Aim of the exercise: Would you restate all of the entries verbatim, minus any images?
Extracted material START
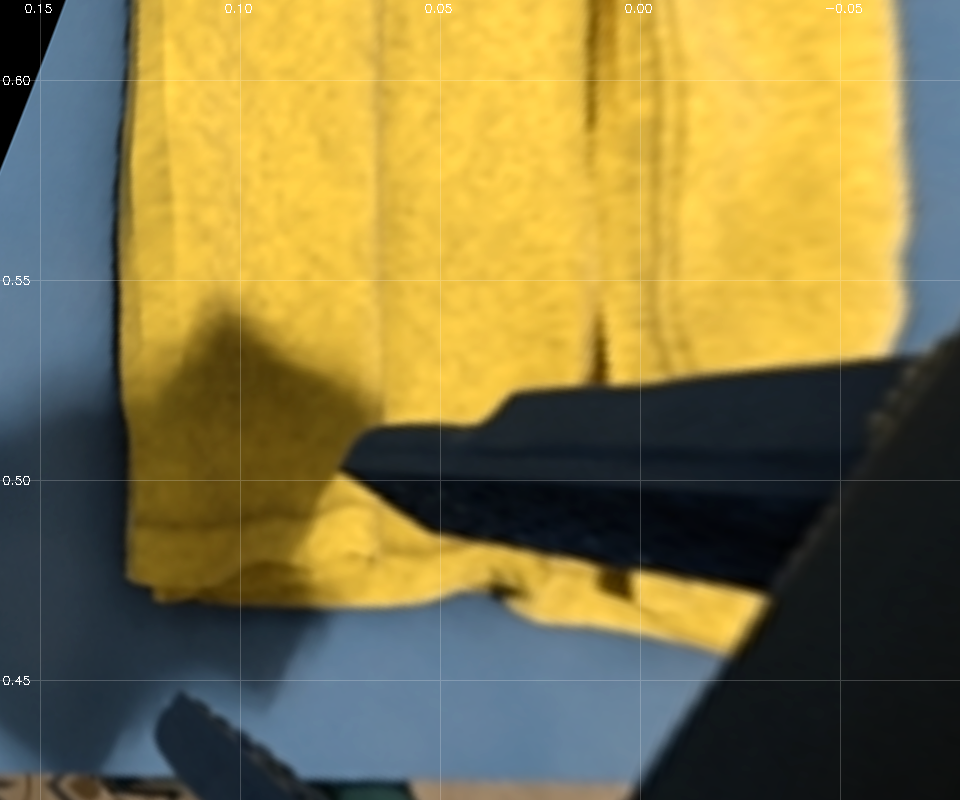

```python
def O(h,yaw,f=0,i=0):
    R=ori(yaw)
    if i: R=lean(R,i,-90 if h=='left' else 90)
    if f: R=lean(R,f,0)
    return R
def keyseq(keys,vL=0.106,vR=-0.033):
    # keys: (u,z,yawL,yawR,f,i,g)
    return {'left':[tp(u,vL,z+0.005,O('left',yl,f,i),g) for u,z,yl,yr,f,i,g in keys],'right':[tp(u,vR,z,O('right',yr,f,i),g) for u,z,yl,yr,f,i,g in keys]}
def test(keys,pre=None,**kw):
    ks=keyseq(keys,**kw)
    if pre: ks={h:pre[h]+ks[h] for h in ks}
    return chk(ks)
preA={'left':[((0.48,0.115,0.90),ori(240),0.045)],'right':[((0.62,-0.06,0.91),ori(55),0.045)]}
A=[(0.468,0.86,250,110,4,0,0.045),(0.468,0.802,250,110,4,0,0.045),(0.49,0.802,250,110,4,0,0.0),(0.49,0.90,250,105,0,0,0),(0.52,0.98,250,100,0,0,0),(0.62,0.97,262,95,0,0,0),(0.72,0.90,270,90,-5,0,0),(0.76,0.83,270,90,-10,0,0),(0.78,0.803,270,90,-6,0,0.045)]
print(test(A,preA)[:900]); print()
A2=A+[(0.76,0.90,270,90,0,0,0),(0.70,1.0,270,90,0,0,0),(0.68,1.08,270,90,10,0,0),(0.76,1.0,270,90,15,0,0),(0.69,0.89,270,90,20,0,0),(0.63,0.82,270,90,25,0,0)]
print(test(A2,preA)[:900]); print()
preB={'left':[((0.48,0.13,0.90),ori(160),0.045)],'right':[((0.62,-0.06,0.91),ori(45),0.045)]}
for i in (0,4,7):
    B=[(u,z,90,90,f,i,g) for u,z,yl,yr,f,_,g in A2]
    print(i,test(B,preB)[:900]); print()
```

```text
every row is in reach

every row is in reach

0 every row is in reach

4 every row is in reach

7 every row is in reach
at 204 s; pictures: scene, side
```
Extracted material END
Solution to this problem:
```python
def O(h,yaw,f=0,i=0):
    R=ori(yaw)
    if i: R=lean(R,i,-90 if h=='left' else 90)
    if f: R=lean(R,f,0)
    return R
def keyseq(keys,vL=0.106,vR=-0.033):
    # keys: (u,z,yawL,yawR,f,i,g)
    return {'left':[tp(u,vL,z+0.005,O('left',yl,f,i),g) for u,z,yl,yr,f,i,g in keys],'right':[tp(u,vR,z,O('right',yr,f,i),g) for u,z,yl,yr,f,i,g in keys]}
def test(keys,pre=None,**kw):
    ks=keyseq(keys,**kw)
    if pre: ks={h:pre[h]+ks[h] for h in ks}
    return chk(ks)
preA={'left':[((0.48,0.115,0.90),ori(240),0.045)],'right':[((0.62,-0.06,0.91),ori(55),0.045)]}
A=[(0.468,0.86,250,110,4,0,0.045),(0.468,0.802,250,110,4,0,0.045),(0.49,0.802,250,110,4,0,0.0),(0.49,0.90,250,105,0,0,0),(0.52,0.98,250,100,0,0,0),(0.62,0.97,262,95,0,0,0),(0.72,0.90,270,90,-5,0,0),(0.76,0.83,270,90,-10,0,0),(0.78,0.803,270,90,-6,0,0.045)]
print(test(A,preA)[:900]); print()
A2=A+[(0.76,0.90,270,90,0,0,0),(0.70,1.0,270,90,0,0,0),(0.68,1.08,270,90,10,0,0),(0.76,1.0,270,90,15,0,0),(0.69,0.89,270,90,20,0,0),(0.63,0.82,270,90,25,0,0)]
print(test(A2,preA)[:900]); print()
preB={'left':[((0.48,0.13,0.90),ori(160),0.045)],'right':[((0.62,-0.06,0.91),ori(45),0.045)]}
for i in (0,4,7):
    B=[(u,z,90,90,f,i,g) for u,z,yl,yr,f,_,g in A2]
    print(i,test(B,preB)[:900]); print()
```

```text
every row is in reach

every row is in reach

0 every row is in reach

4 every row is in reach

7 every row is in reach
at 204 s; pictures: scene, side
```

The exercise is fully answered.